Desse modo, o comer cotidiano na escola produzia uma comensalidade própria, construída e vivenciada pelos sujeitos, permeada por reciprocidades e proximidades, mas também por distinções.

Esse poder de construir uma identidade valorizada mediada pela alimentação escolar também pôde ser evidenciado nas palavras da diretora: “A comida é o que une, é o que une em todos os aspectos aqui. Quando faz um evento, que faz uma comida diferente, eles adoram, quando tem o almoço, mesmo reclamando, mas eles gostam, sabe, mesmo não tendo uma estrutura digna, (...), mas ainda assim, eles estão felizes” (Profa. Begônia).

Assim, comer a mesma comida unia todos em uma identidade partilhada, dinâmica, inacabada, plural, construída e ressignificada nas interações em torno das refeições do PNAE e, por conseguinte, dando legitimidade e reconhecimento à alimentação escolar.

Considerações finais

A discussão sobre as interações entre as práticas alimentares na escola e os processos identitários de estudantes não se esgota nas duas categorias destacadas neste artigo. As reflexões teóricas e empíricas sobre as práticas alimentares e os processos identitários ora realizadas levaram-nos a uma junção conceitual desses fenômenos, entendendo que ambos são abertos, fluidos e dinâmicos, sendo estruturas estruturadas e estruturantes da construção de significados e vínculos da relação sujeito e sociedade, em um dado contexto sócio-histórico. Ou seja, as interações entre práticas alimentares e processos identitários dos alunos em torno da alimentação escolar são instituintes de novas práticas com potencial de transformar significados e identidades dos sujeitos, da alimentação escolar e da própria escola.

A escola se configura como uma instituição que integra o sistema educacional, refletindo as ambiguidades desse sistema, ou seja, de um lado, a escola atua como aparelho da reprodução social, de outro, como possibilidade de uma formação emancipatória dos sujeitos. No contexto das escolas públicas brasileiras, identidades estigmatizadas são atribuídas à própria escola, aos alunos e à alimentação escolar, o que envida posturas para questionar a origem e o propósito desse estereótipo.

Os discursos e as práticas dos sujeitos da escola estudada apontaram para um movimento de resistência e de ressignificação das identidades escolares, no qual a alimentação escolar foi identificada como um elemento estruturante e articulador, evidenciando também a potência dos alunos de resistir e transformar práticas e identidades.

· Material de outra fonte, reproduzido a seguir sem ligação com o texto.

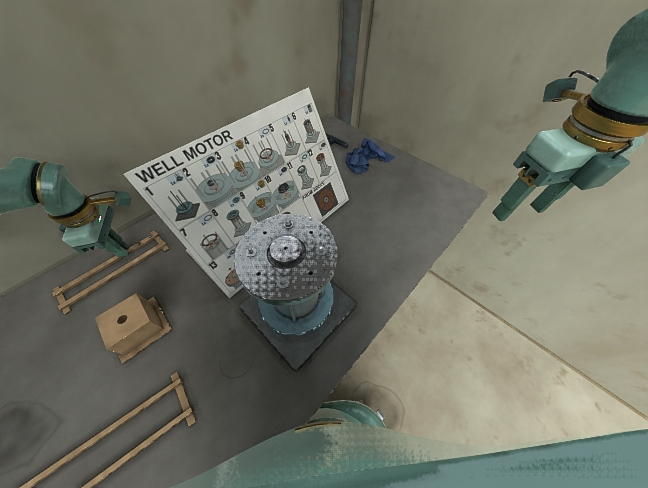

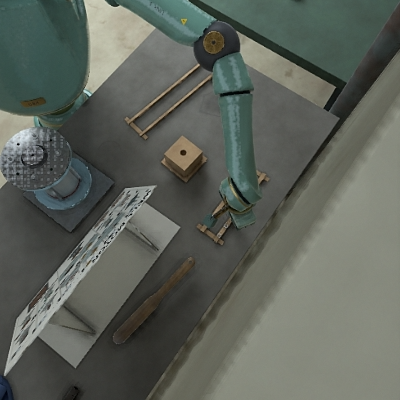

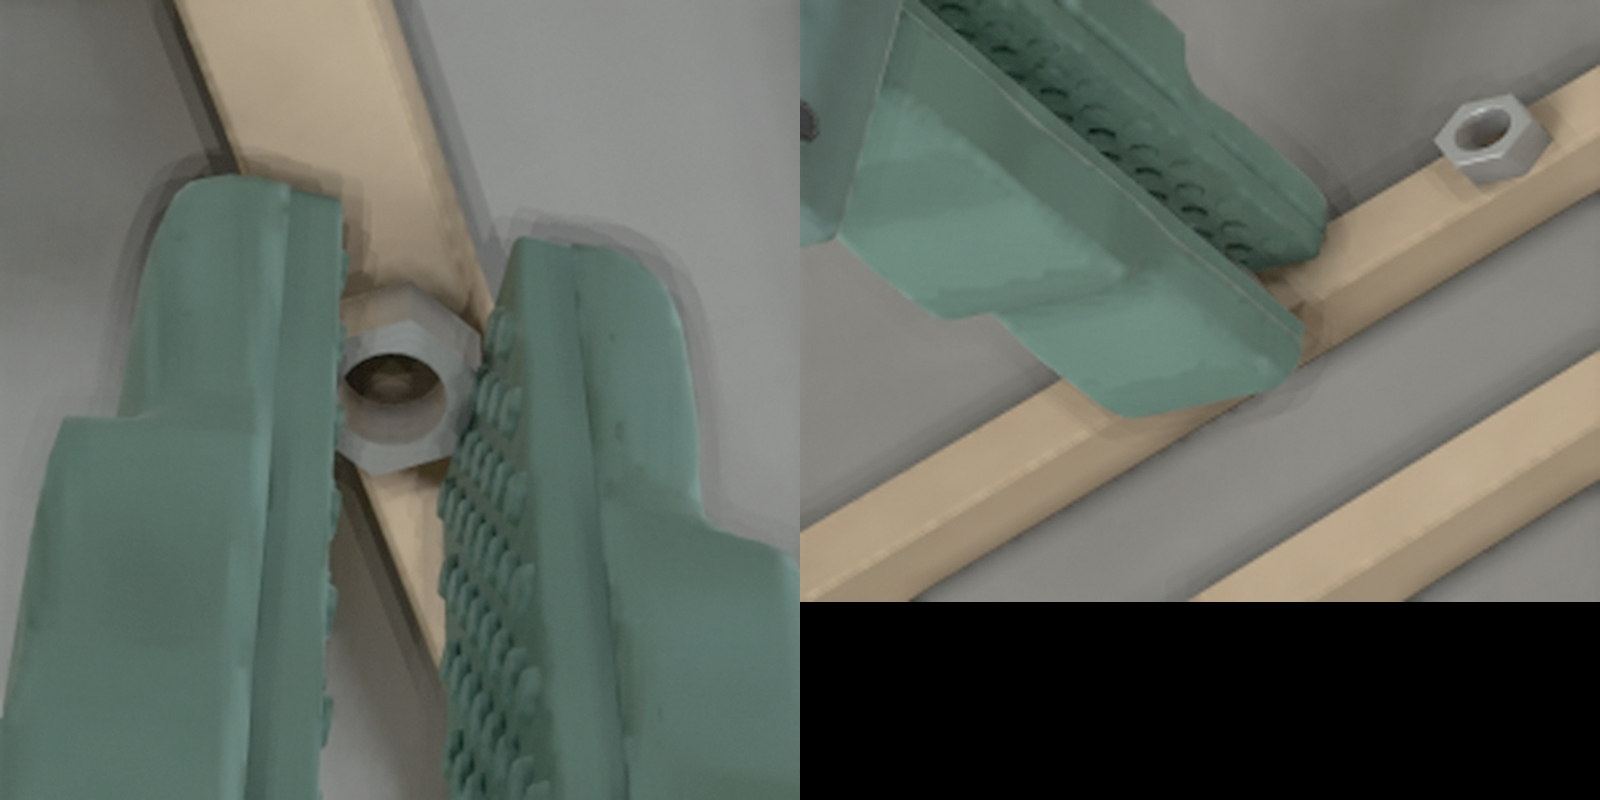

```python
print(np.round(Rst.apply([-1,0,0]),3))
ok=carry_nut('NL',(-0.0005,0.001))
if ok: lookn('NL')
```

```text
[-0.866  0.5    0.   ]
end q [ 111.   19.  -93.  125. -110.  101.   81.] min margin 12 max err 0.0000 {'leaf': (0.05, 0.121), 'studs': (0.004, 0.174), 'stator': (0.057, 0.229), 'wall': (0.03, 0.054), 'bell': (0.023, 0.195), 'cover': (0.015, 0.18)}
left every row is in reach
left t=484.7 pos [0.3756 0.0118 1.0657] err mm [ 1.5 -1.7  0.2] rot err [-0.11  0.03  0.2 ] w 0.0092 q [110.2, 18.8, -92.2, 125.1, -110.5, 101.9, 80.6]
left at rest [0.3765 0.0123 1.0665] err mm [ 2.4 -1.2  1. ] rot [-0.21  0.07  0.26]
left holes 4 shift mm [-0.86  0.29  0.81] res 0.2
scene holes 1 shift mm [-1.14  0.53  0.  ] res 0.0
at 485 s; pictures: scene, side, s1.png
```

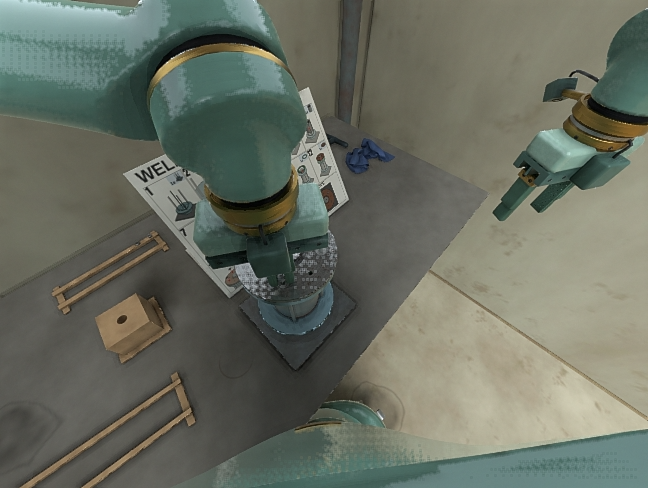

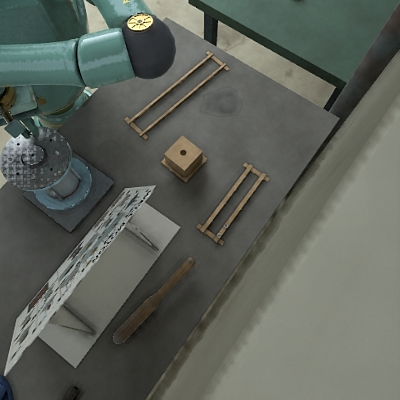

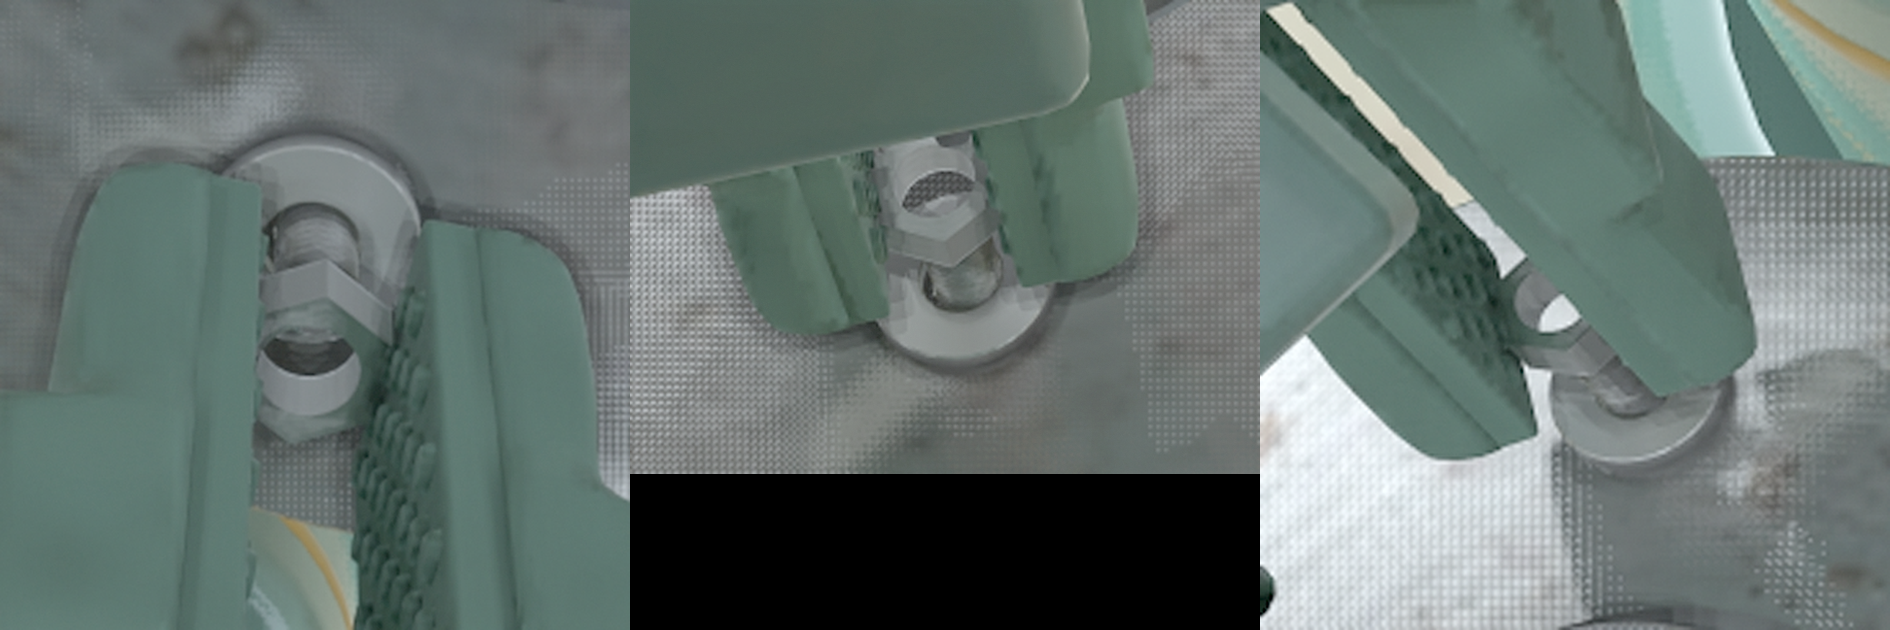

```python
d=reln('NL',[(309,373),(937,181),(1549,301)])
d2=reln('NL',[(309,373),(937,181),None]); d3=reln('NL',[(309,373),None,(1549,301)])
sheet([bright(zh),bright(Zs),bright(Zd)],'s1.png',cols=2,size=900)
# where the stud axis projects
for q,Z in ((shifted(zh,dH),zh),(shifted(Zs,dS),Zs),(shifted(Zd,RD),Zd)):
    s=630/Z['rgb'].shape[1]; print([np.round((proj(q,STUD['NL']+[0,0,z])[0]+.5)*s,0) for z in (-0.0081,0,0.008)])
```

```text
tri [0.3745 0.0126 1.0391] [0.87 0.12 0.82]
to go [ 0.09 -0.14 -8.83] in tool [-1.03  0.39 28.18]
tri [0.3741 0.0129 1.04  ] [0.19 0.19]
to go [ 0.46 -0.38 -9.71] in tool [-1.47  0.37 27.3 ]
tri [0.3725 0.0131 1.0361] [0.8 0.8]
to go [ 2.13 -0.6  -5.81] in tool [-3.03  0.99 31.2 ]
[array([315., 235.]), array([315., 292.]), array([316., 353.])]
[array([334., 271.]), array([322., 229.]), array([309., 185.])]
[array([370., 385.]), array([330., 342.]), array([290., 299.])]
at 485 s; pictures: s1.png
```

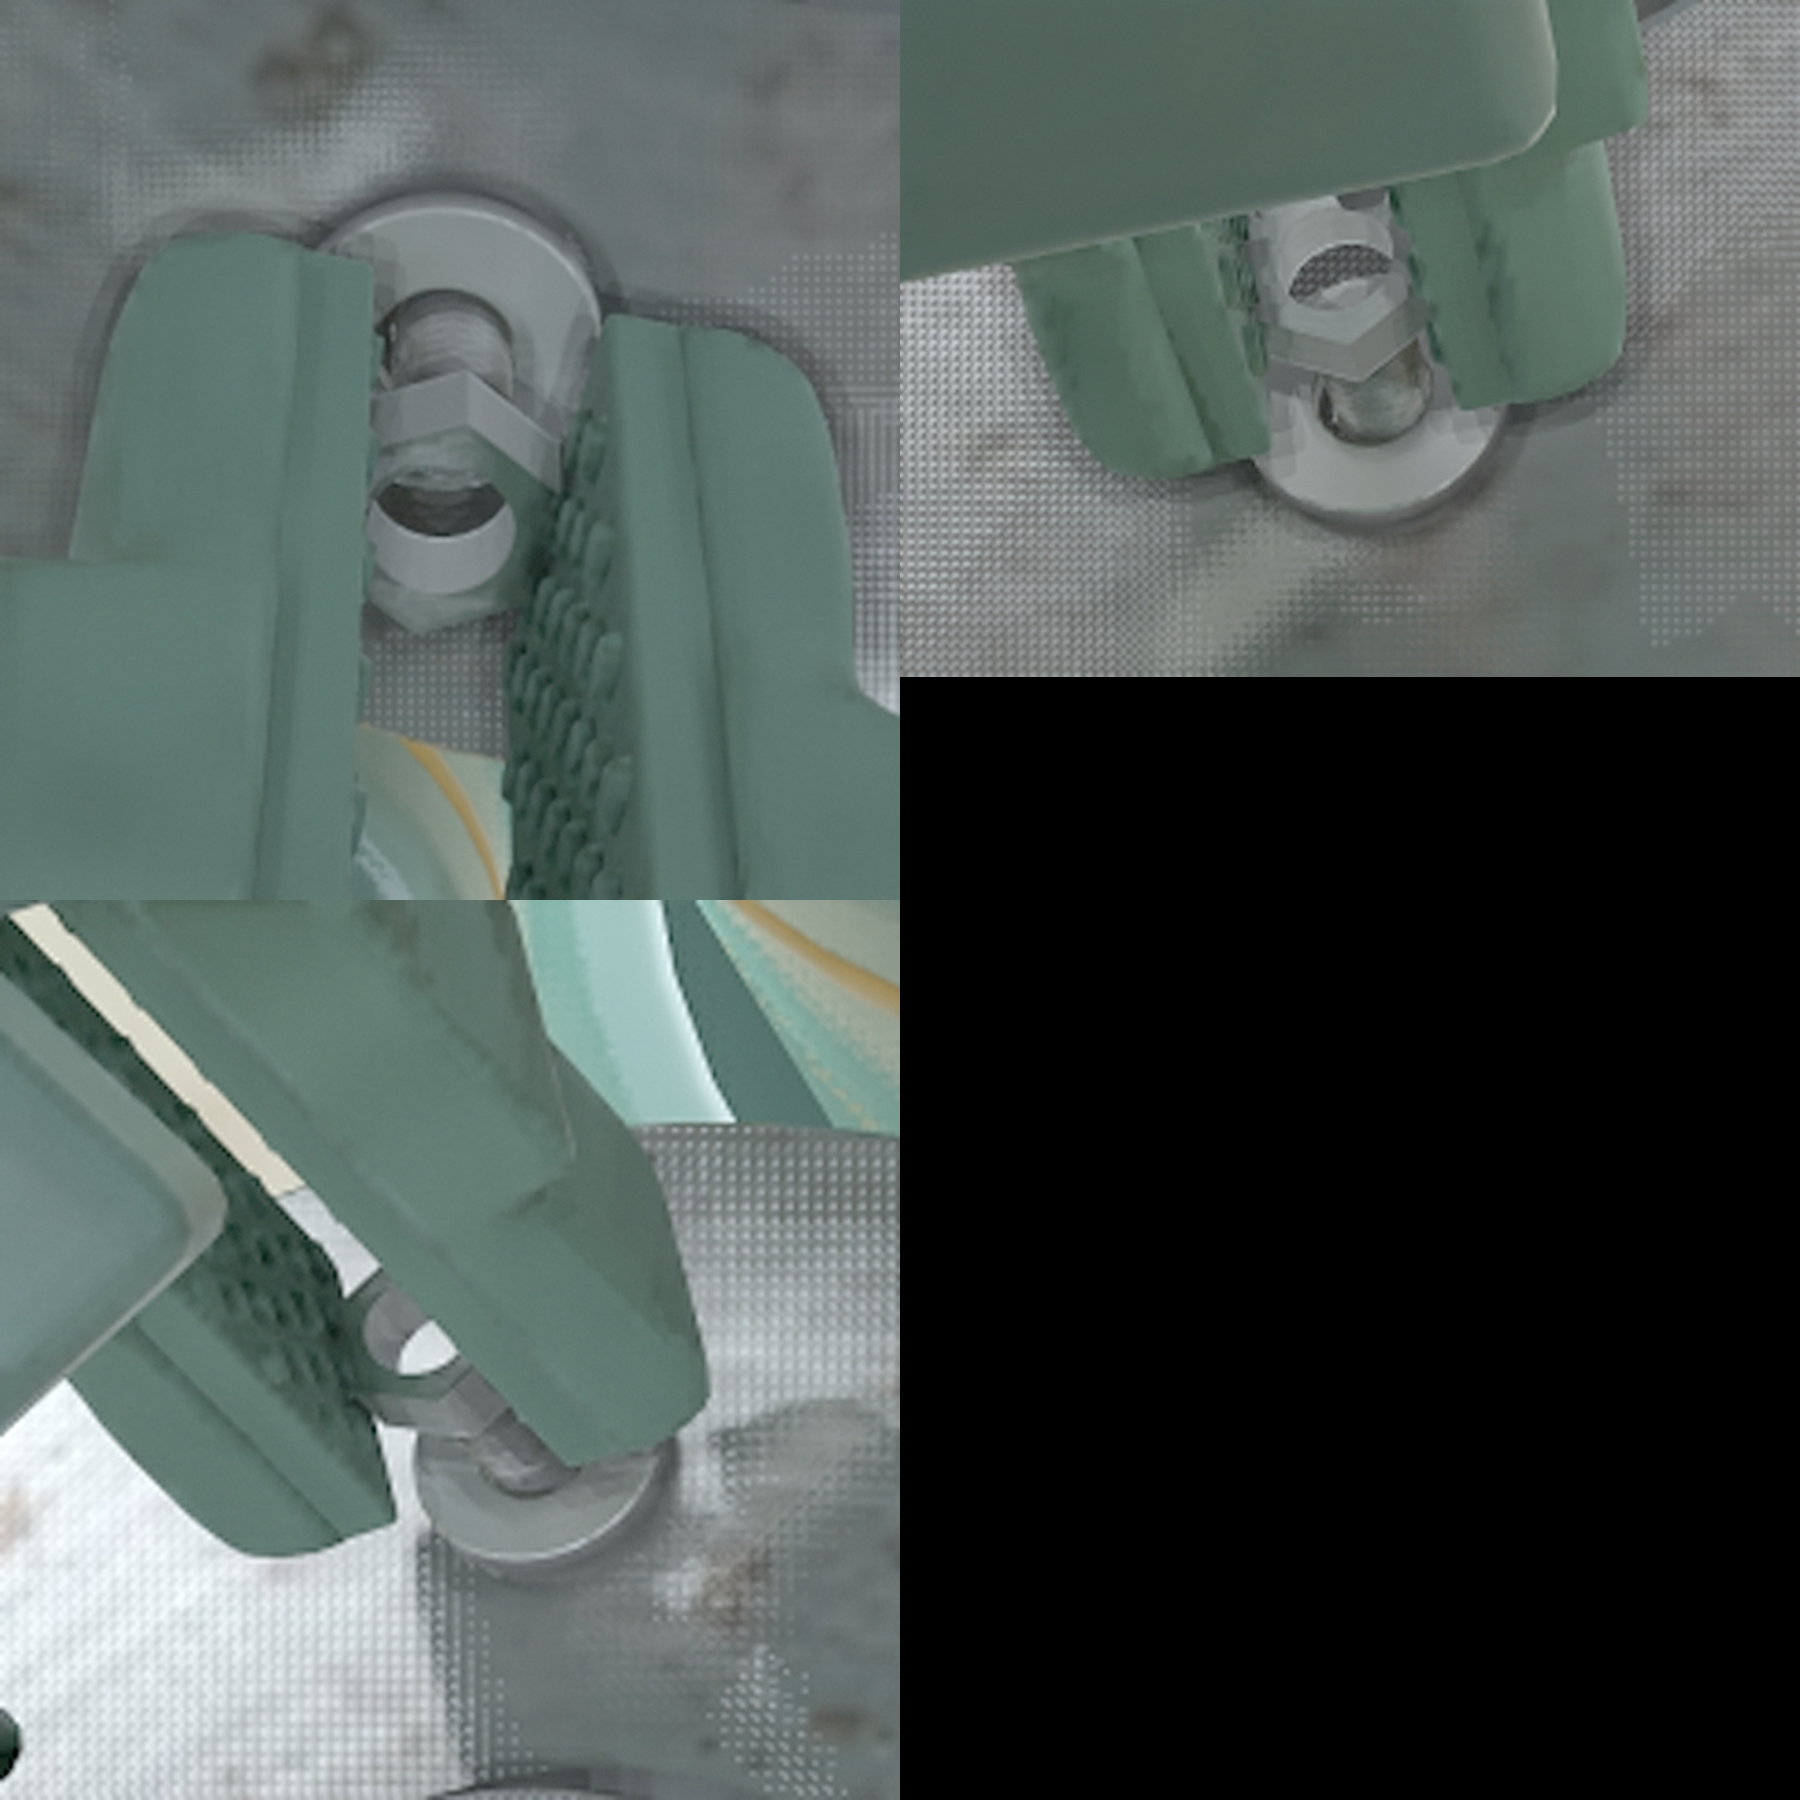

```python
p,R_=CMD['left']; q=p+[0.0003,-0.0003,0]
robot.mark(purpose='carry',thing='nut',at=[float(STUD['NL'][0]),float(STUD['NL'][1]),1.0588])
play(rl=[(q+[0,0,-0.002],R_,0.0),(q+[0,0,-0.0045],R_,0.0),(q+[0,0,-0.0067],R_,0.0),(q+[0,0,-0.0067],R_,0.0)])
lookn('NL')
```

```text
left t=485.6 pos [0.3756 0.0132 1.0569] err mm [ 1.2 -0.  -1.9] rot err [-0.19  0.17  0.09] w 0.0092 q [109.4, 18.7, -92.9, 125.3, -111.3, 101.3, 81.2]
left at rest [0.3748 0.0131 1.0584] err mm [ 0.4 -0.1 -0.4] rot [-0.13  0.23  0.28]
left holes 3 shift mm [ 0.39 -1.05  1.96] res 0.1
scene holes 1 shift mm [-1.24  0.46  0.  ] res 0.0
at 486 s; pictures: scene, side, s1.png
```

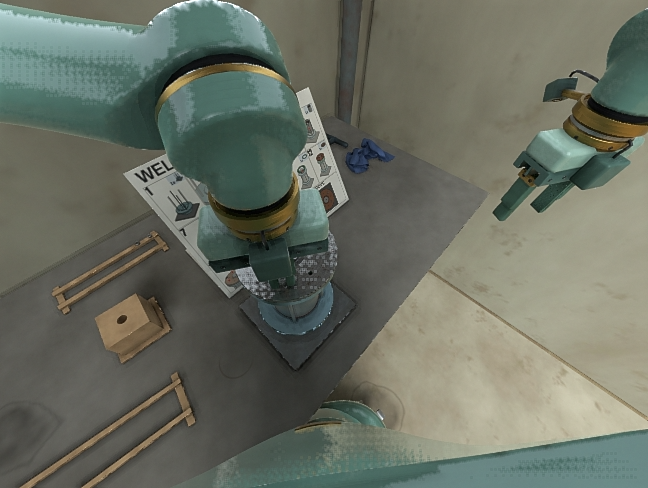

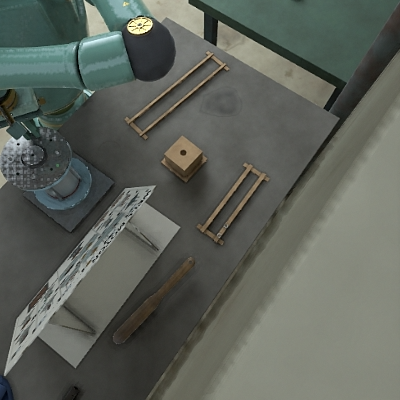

As experiências deslindadas da realidade estudada nos convidam a perguntar para que identidades as práticas alimentares no contexto do PNAE devem contribuir, haja vista o potencial de tanto servir a reprodução social como para a sua transformação. A escola estudada evidencia o quanto o diálogo entre o campo da educação e o da alimentação e nutrição pode contribuir para que a alimentação escolar se integre às práticas escolares não como um mero suporte nutricional, mas como comida que valoriza a escola pública e seus sujeitos.